“C’est un succès. Indiscutablement”, lâche le Dr Claude Leicher, au sujet de la version 2021 des centres de vaccination, ceux qui ont été édifiés pour lutter contre l’épidémie de Covid-19. Rien à voir avec la version 2009 de ces structures, alors bâties pour venir à bout de l’épidémie de grippe H1N1. “C’est le jour et la nuit”, commente le généraliste drômois retraité, qui, à l’époque, venait d’être fraîchement élu à la tête de MG France. L’erreur commise en 2009 ? Ne pas avoir impliqué, dès le départ, les professionnels de santé de la ville, raconte-t-il.
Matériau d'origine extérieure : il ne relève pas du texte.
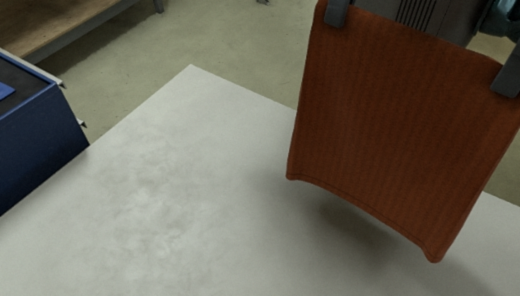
En 2021, si les autorités centrales ont, dans un premier temps, regardé les initiatives de terrain avec circonspection, elles se sont cette fois montrées plus pragmatiques et ont laissé faire… “Il y a eu les grands vaccinodromes gérés par l’Etat, mais la plupart des centres ont été créés par des libéraux”, souligne le Dr Sylvaine Le Liboux, secrétaire générale des Généralistes-CSMF et responsable du centre de vaccination de Valençay (Indre). Dans son département, “12 des 14 centres de vaccination ouverts ont été organisés par des médecins et infirmières libérales. Ça a été un succès car notre département est, en Centre-Val-de-Loire, celui qui a le plus vacciné”, note la généraliste.
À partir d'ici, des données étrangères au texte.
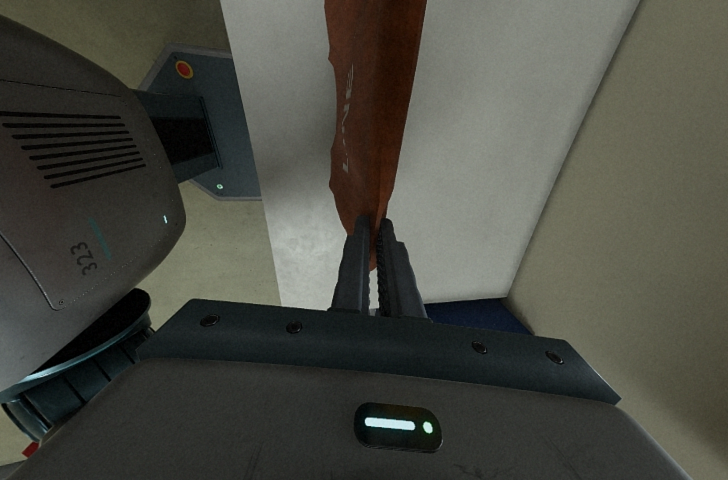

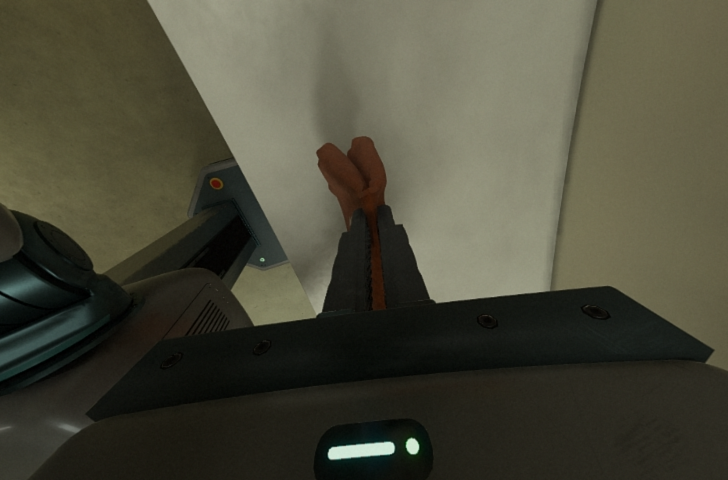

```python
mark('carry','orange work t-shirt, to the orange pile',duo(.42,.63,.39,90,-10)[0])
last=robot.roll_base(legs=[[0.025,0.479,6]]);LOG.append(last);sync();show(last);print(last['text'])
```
Sur l’ensemble du territoire, c’est une armée de petites fourmis qui s’est ainsi mobilisée pour tenter de remporter “la guerre” contre le virus. Misant souvent sur la carte de la proximité : “Les personnes étaient vaccinées par des professionnels qu’ils connaissaient, en qui ils avaient confiance, retrace le Dr Le Liboux. On a appelé toutes les personnes âgées, on a fait des listes…” Cette implication de tous les instants se traduit dans les chiffres. Que ce soit à Valençay, 13.000 injections depuis janvier, pour une commune rurale de 2.100 habitants. Ou ailleurs, comme à Arès (Gironde). Dans ce centre tenu par un groupe de médecins ayant tous fait "le choix délibéré depuis le début d’être bénévoles”, ce sont 62 000 vaccins qui ont été délivrés depuis l’ouverture de la structure le 4 mars dernier, expose son directeur, le Dr Hervé Pillon. “C’est un véritable service civique que nous avons rendu à la population locale, et un peu plus que locale d’ailleurs, car nous avons drainé des gens d’un peu partout, notamment cet été, constate-t-il. Je pense que ça a été un succès, car l’indice de satisfaction du centre a été total.”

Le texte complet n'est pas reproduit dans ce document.